Estas são perguntas que o mundo se faz nesta sexta-feira, horas depois de Donald Trump ter jogado 59 mísseis Tomahawk contra a base de Shayrat, de onde teriam partido os aviões do governo de Bashar al-Assad carregados com gases tóxicos a caminho do vilarejo de Khan Sheikhoun.
A Síria possui um dos maiores arsenais militares de um país árabe na região. Al-Assad não é um líder cambaleante, como outrora foram Hosni Mubarak, no Egito, e Muamar Kadafi, na Líbia. Ou seja, salvo conspirações de última hora, o ditador detém suas forças armadas na mão. Deserções ou insurreições na caserna, que poderiam levar um golpe interno, são improváveis nesse momento.

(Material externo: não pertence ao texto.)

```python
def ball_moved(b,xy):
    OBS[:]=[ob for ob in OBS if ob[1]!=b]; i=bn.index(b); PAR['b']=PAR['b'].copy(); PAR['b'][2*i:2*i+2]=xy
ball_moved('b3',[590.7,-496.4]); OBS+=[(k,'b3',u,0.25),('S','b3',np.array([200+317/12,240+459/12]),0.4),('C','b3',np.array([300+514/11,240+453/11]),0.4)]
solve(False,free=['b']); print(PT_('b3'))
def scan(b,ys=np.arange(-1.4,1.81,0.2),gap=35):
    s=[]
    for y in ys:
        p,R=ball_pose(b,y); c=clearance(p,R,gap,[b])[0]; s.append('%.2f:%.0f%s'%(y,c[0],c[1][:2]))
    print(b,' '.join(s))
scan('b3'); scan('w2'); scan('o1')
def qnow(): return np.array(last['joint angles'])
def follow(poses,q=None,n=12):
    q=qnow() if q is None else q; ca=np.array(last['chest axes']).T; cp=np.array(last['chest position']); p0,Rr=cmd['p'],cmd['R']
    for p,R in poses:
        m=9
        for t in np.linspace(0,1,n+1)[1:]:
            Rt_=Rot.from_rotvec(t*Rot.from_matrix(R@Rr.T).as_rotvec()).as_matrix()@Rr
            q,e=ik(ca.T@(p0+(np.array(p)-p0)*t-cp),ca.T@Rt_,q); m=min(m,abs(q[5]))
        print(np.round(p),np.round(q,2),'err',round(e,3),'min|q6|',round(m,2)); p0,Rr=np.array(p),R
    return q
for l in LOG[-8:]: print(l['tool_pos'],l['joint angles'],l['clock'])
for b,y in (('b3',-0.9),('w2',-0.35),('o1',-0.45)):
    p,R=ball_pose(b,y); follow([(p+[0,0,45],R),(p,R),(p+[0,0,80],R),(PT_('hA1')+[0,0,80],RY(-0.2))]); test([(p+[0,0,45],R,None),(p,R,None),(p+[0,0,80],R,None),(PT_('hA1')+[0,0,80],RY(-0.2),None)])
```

Seu território está fragmentado, é verdade. Há grandes áreas ainda dominadas por forças da oposição, terroristas do Estado Islâmico e outros grupelhos extremistas, mas o governo mantém o controle da maior parte do país. Há meses, Al-Assad esmagou seus inimigos em Aleppo e Homs, com o apoio da aviação Rússia. Isso nos leva a questionar: o que o teria passado pela cabeça do ditador ao decidir atacar sua própria população com armas químicas? Este é um mistério até agora. Sabe-se que tiranos jogam contra si e seus cidadãos em atos tresloucados quando estão prestes a serem depostos. Não parece ser o caso de Al-Assad.
O risco de a guerra extrapolar as fronteiras sírias é real. Al-Assad pode escolher alvos regionais dos EUA – bases militares na Arábia Saudita, na Jordânia ou na Turquia – ou, de forma indireta, reocupar áreas no vizinho Líbano – onde a Síria mantém influência pesada. Vale lembrar que na bela região das Colinas de Golã, território que Israel retirou da Síria em 1981, soldados sírios e israelenses ficam frente a frente. Não seria improvável que escaramuças trouxessem Israel, aliado incondicional dos EUA, para a guerra.
No Norte, Turquia, que vivia um flerte com os russos, pode ver na oportunidade aberta por Trump um sinal verde para massacrar também militantes curdos do lado sírio. Ataques da aviação turca, que ocorrem com frequência, violam também o território de Al-Assad.
Em seis anos de conflito na Síria, nunca se viu tamanha coesão entre os países ocidentais sobre a necessidade de uma reação ao ataque químico de Khan Sheikhoun. Trump conseguiu apoio dos tradicionais aliados – Israel, Reino Unido e Arábia Saudita, mas há informações de que teria avisado até o Irã de que agiria. Nem Barack Obama conseguiu tamanho apoio no Exterior, quando decidiu bombardear a Líbia de Kadafi. No plano interno, conseguiu, pela primeira vez desde a campanha de 2016 colar as fissuras nas fileiras do Partido Republicano e o apoio dos democratas, como talvez só George W. Bush tenha obtido para atacar o Afeganistão em 2001, pós-11 de Setembro.